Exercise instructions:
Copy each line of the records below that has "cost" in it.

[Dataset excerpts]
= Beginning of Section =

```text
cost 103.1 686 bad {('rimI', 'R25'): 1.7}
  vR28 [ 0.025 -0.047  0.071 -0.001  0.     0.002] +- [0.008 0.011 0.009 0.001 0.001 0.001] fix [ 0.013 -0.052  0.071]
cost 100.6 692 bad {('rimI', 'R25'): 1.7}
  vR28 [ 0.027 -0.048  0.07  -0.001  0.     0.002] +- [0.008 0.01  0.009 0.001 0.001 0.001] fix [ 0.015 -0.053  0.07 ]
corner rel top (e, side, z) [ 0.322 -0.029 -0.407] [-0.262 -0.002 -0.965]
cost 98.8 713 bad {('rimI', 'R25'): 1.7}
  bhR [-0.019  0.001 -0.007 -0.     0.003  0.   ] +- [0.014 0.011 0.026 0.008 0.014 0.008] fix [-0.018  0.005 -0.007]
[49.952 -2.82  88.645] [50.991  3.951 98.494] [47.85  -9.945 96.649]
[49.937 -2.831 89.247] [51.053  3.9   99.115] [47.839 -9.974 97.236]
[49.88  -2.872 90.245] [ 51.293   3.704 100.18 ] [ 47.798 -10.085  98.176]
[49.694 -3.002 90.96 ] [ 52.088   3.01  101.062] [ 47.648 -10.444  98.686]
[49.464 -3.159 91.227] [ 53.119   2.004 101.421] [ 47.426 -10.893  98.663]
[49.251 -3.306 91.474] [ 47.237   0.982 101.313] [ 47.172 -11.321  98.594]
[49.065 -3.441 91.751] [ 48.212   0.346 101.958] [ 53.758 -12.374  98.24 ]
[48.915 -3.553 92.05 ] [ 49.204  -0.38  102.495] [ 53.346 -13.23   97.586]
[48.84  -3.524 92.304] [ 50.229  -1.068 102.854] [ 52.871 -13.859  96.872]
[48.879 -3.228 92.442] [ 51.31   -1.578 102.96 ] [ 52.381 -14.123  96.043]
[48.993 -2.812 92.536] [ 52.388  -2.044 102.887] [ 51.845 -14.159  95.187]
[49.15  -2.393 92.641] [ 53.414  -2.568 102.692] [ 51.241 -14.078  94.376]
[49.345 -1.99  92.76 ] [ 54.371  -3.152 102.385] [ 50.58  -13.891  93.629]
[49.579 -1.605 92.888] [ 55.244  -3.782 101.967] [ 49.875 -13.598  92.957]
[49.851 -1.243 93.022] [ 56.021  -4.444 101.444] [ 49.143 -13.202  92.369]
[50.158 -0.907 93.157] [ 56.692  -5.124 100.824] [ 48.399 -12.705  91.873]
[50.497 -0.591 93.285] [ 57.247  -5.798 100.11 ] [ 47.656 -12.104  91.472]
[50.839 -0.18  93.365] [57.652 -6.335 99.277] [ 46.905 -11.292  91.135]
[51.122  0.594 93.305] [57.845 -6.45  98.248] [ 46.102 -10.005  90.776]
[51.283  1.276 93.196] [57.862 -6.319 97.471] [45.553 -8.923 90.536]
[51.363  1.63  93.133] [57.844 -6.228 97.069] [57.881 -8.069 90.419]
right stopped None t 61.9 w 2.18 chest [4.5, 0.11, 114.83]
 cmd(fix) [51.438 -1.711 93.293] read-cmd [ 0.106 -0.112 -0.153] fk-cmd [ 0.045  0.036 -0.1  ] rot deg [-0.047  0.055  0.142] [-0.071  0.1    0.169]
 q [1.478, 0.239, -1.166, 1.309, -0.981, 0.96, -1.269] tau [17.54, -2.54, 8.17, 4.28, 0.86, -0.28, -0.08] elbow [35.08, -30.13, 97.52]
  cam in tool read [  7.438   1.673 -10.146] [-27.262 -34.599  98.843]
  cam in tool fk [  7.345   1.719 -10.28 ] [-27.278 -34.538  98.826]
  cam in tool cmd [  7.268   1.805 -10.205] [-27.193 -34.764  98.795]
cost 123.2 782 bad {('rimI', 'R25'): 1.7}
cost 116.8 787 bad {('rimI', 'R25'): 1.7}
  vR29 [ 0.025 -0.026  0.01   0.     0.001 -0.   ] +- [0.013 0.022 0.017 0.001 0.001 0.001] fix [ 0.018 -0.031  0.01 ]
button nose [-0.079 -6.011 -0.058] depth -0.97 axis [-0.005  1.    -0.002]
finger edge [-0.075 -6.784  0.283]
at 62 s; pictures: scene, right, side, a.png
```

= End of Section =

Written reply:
cost 103.1 686 bad {('rimI', 'R25'): 1.7}
cost 100.6 692 bad {('rimI', 'R25'): 1.7}
cost 98.8 713 bad {('rimI', 'R25'): 1.7}
cost 123.2 782 bad {('rimI', 'R25'): 1.7}
cost 116.8 787 bad {('rimI', 'R25'): 1.7}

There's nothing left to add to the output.